In this case, the grade for continuous evaluation will be **N**.

Those students who wish to do so may examine the contents corresponding to tests N12 and / or N3 on the date scheduled for the ordinary call by the Teaching Committee, in which case, the grade will replace the one previously obtained.

In the case of not passing the subject for:

- not comply (i.) then the final grade will be
**N**, - not comply (ii.) although (i.) is verified, then the final grade will be 4.5.

It is also recalled that, according to the evaluation regulations of the UGR referred to above (chapter VI, Article 22, point 4):

"When the student has carried out activities and tests of the Continuous Evaluation process contemplated in the Teaching Guide of the subject that constitute more than 50% of the total weight of the final grade of the subject, they will appear in the record with the corresponding grade."

regardless of the performance of the ordinary call exam.

### Extraordinary assessment session

For the extraordinary call, the qualification will be obtained through the following components:

- Evaluation of knowledge by resolution of problems and theoretical-practical questions, through a written test with a weight of 75% of the grade.
- Evaluation of practices, by carrying out a practical test in a computer room, with a weight of 25% of the qualification. In case the student agrees, the N6 grade obtained by continuous evaluation will be considered.

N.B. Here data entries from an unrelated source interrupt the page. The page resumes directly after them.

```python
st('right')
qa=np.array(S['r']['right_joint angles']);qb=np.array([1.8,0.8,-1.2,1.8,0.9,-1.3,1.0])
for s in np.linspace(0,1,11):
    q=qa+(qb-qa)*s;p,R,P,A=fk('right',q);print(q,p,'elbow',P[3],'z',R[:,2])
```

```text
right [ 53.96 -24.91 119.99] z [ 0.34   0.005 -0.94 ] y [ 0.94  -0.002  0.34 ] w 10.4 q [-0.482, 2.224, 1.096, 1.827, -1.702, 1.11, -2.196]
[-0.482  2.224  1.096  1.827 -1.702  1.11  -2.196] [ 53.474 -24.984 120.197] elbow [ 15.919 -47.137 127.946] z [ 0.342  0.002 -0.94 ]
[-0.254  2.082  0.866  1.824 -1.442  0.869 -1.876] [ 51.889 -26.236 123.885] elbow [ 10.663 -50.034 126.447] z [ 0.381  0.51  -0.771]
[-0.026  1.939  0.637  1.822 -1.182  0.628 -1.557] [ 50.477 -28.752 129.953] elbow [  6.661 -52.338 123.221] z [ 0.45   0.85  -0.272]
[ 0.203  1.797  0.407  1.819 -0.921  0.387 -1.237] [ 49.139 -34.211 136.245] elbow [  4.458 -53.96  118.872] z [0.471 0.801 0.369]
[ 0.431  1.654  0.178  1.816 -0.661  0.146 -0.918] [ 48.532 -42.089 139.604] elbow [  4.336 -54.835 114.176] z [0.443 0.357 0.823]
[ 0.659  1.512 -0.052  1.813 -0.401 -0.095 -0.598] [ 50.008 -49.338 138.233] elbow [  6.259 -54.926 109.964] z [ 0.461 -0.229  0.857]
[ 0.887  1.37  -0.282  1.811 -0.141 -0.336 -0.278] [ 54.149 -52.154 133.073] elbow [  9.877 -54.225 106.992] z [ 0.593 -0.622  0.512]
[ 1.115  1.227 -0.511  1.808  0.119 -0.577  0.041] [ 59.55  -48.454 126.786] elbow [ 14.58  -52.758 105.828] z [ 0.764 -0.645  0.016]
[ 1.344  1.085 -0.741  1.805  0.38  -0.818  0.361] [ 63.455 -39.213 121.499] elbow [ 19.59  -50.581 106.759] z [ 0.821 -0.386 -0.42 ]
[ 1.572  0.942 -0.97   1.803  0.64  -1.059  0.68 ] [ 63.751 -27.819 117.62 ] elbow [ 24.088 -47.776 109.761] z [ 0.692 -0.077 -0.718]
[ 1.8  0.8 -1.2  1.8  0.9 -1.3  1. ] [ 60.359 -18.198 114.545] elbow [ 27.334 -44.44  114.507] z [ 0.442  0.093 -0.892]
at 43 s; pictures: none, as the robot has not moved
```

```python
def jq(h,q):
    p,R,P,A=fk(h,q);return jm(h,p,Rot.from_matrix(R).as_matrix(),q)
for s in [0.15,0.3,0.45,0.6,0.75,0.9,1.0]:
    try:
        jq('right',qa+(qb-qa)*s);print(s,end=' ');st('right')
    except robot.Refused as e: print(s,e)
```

The course will be considered passed if the sum of both parts reaches 50% of the total.

### Single final assessment

The student who takes advantage of the single final evaluation system will be evaluated on the date scheduled for the ordinary call by the Teaching Commission as follows:

- Evaluation of knowloedge by solving problems and theoretical-practical questions, through a written test with a weight of 75% of the grade.
- Evaluation of practices, by carrying out a practical test in a computer room, with a weight of 25% of the qualification.

The course will be considered passed if the sum of both parts reaches 50% of the total.